Cu2ZnSnS4 Films Grown on Flexible Substrates by Dip Coating Using a Methanol-Based Solution: Electronic Properties and Devices

Abstract

The deposition of device quality Cu2ZnSnS4 (CZTS) films on flexible substrates by simple and cost-effective techniques is of great interest for solar cell applications. In this work, CZTS films were deposited on lightweight flexible substrates by successive dip coating using a nontoxic, methanol-based precursor solution. The films were characterized by x-ray diffraction, energy dispersive x-ray analysis, scanning electron microscopy, atomic force microscopy, optical transmission spectroscopy, photocurrent spectroscopy and admittance spectroscopy.
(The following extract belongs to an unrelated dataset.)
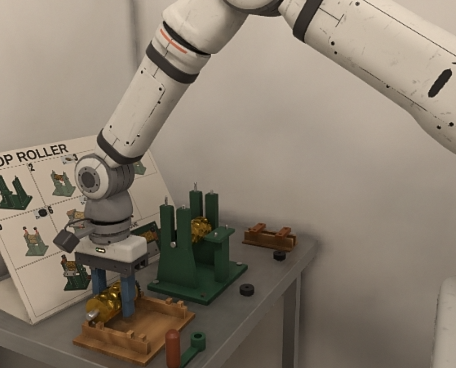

The films prepared by this technique have direct band gaps of 1.5–1.6 eV, a p-type resistivity of ~1 Ω cm, an acceptor concentration of ~1017 cm−3 and structural and morphological properties that are suitable for device applications. Four defect levels with activation energies of 5.4 meV, 18.8 meV, 70 meV, and 221 meV were detected in the films. All but the shallowest defect level were attributed to the native VCu, CuZn, and VSn acceptor-type defects. For further assessment of the films, Schottky barrier and heterojunction diodes were fabricated and characterized. The results signified that the device quality CZTS films can be synthesized by the dip-coating method used in this study.